En dehors des missions discriminatoires, une autre tâche imposée creuse le fossé entre la gendarmerie et la population : la recherche des réfractaires au Service du travail obligatoire (STO), institué en 1943.
Dans la lutte contre les résistants, les gendarmes représentent une arme très efficace en matière de renseignement. Les tâches confiées à la gendarmerie sont extrêmement variées et tendent à se radicaliser : lutte contre la propagande anticollaborationniste, contre les activités des Alliés, contre l’action du maquis, participation aux tribunaux d’exception, participation à des pelotons d’exécution et opérations de police. De février à août 1944, Joseph Darnand intègre les forces supplétives de gendarmerie dans les groupements d’opérations qui traquent les maquisards dans les régions de Vichy, Limoges, Annecy, Clermont-Ferrand, Grenoble et Châlons-sur-Saône. En mars 1944, le corps franc Côte-d’Or, groupant trente gendarmes, porte de sérieux coups à la Résistance. La principale conséquence de ces missions est que la gendarmerie devient la cible de résistants.

L’ATTITUDE DES GENDARMES

La gendarmerie en tant qu’institution reste fidèle au pouvoir établi. C’est pourquoi, plutôt que de parler de la résistance de la gendarmerie, il convient de parler de résistances dans la gendarmerie, souvent issues d’initiatives individuelles. Il peut s’agir de résistance passive ou active. Cette dernière comprend les actions engagées par les gendarmes demeurant à leur poste : des réseaux d’évasion sont organisés, des parachutages sont protégés… Dès le mois d’août 1940, le chef d’escadron Guillaudot crée un réseau  » renseignement et action  » qui s’appuie sur les brigades du Morbihan. Le chef d’escadron Vérines, servant dans la garde républicaine, met sur pied, sous la direction de  » Saint-Jacques « , un noyau de résistance recruté dans son entourage immédiat et dans la gendarmerie départementale. D’autres gendarmes s’illustrent en secourant les juifs traqués. Des passages dans le maquis s’opèrent dès la fin 1942. 10 officiers et 328 sous-officiers sont fusillés par les Allemands ; 22 officiers, 431 sous-officiers et hommes du rang sont déportés en Allemagne.

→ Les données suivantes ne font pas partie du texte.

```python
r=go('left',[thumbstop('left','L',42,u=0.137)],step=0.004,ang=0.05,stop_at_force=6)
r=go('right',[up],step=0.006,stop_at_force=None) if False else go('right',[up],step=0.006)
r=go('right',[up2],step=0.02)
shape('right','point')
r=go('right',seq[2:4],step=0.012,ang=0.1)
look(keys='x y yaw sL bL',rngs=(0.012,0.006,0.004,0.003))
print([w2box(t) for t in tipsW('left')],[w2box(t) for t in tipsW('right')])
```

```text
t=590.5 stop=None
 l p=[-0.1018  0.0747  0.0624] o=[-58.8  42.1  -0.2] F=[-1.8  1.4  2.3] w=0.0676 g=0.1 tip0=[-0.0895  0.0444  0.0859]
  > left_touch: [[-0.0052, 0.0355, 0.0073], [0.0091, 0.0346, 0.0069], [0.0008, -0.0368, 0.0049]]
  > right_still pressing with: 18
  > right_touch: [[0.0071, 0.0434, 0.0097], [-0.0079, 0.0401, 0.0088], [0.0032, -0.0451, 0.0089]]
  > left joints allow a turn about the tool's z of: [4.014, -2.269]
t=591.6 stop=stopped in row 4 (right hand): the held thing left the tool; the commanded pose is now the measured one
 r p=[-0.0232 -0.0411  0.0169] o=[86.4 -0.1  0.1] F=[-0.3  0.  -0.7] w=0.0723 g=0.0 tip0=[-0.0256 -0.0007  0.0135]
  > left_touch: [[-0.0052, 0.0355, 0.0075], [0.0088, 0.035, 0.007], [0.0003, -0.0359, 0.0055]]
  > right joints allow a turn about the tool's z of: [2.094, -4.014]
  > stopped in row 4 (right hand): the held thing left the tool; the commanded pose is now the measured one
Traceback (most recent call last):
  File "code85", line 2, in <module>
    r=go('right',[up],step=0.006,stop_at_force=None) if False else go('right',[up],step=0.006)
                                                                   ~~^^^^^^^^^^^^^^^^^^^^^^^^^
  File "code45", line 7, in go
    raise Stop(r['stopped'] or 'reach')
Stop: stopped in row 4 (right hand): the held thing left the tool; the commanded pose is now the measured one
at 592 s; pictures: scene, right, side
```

A partir de juin 1944, les gendarmes participent à l’entreprise de libération du territoire en aidant les alliés. En juin 1944, la plupart des élèves de l’école de la garde à Guéret rejoignent le maquis. Le groupement Daucourt tient les lisières nord de Strasbourg et quitte Kilstett le 3 février 1945. Après avoir été rebaptisée garde républicaine le 23 août 1944, la garde est de nouveau rattachée à la gendarmerie le 14 janvier 1945.

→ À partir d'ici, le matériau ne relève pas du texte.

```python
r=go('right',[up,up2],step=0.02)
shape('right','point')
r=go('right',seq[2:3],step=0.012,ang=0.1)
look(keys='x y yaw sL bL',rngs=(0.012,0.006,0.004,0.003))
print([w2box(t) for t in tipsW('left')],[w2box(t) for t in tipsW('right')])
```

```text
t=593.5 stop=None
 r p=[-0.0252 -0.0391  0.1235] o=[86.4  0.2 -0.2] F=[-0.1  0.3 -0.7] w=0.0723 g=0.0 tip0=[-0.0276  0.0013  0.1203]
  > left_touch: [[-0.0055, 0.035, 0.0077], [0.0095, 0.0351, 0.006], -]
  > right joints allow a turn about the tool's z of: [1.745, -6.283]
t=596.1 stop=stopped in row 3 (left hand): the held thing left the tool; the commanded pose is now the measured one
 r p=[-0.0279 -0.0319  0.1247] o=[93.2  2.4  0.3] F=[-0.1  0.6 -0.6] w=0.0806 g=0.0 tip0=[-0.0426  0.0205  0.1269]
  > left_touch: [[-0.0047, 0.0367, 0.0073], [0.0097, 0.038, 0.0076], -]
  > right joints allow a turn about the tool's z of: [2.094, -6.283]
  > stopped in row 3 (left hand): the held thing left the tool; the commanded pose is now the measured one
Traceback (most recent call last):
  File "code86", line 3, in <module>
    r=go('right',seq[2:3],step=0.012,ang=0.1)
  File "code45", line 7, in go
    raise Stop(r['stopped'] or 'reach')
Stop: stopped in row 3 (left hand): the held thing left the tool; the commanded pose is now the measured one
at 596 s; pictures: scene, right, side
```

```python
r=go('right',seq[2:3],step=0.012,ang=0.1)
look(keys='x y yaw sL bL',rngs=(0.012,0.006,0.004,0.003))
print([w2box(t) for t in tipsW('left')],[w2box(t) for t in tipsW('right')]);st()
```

Lors de l’épuration, certains gendarmes sont exécutés. Le directeur général de la gendarmerie est condamné à un an de prison et à la dégradation nationale avant d’être gracié. Les attaques lancées contre la gendarmerie affectent le moral du personnel. Des critiques s’étalent contre elle dans la presse. Les motifs des dénonciations ne sont pas toujours liés à la collaboration. Néanmoins, malgré les griefs formulés, le gouvernement provisoire de la République ne remet pas en cause l’existence de la gendarmerie. De nombreuses récompenses saluent les actes de bravoure des militaires de l’Arme pendant les combats de la Libération.